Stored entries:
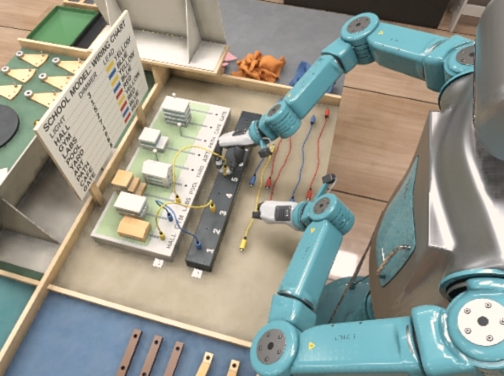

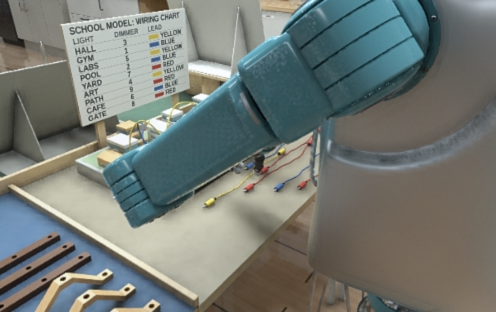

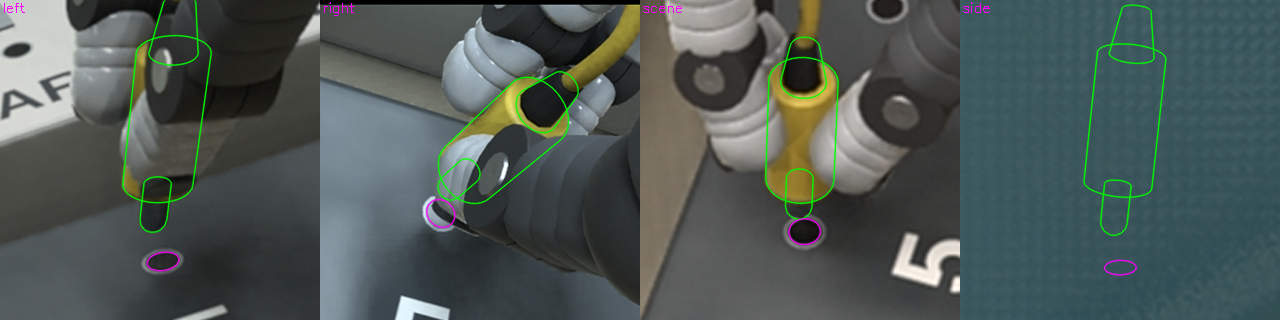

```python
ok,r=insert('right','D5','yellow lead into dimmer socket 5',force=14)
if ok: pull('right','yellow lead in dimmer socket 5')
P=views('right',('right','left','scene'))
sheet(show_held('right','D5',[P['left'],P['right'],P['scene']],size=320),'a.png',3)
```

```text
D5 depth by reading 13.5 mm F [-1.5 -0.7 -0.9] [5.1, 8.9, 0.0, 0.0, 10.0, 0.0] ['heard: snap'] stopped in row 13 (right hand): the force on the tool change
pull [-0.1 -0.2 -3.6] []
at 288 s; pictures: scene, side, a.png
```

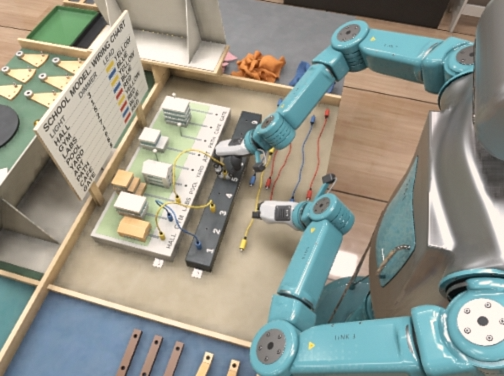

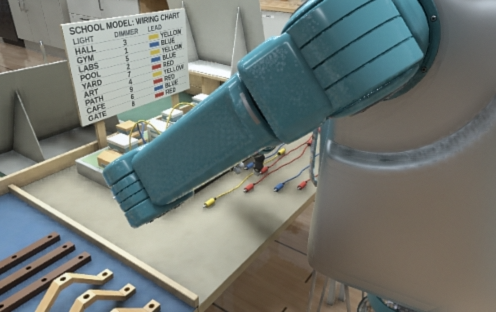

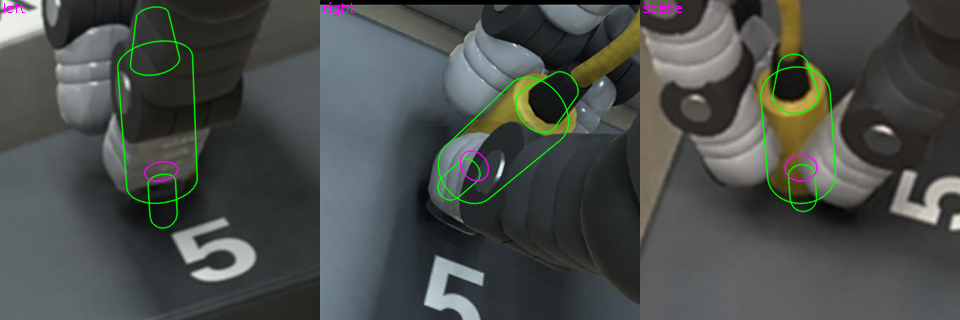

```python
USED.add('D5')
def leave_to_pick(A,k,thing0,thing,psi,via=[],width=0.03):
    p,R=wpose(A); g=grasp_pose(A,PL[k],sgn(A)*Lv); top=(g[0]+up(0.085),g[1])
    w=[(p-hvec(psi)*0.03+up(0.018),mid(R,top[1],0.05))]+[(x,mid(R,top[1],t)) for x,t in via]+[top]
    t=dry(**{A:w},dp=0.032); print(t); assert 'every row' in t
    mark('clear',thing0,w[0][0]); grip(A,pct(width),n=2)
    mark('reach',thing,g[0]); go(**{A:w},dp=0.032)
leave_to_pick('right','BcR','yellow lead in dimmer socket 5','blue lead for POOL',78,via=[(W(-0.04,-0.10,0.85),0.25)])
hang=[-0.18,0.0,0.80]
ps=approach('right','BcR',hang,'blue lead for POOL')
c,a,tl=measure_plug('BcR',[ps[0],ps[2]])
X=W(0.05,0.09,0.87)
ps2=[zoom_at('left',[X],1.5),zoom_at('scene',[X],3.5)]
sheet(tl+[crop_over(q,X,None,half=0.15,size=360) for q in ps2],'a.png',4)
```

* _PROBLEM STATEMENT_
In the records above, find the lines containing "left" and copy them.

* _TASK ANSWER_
P=views('right',('right','left','scene'))
sheet(show_held('right','D5',[P['left'],P['right'],P['scene']],size=320),'a.png',3)
ps2=[zoom_at('left',[X],1.5),zoom_at('scene',[X],3.5)]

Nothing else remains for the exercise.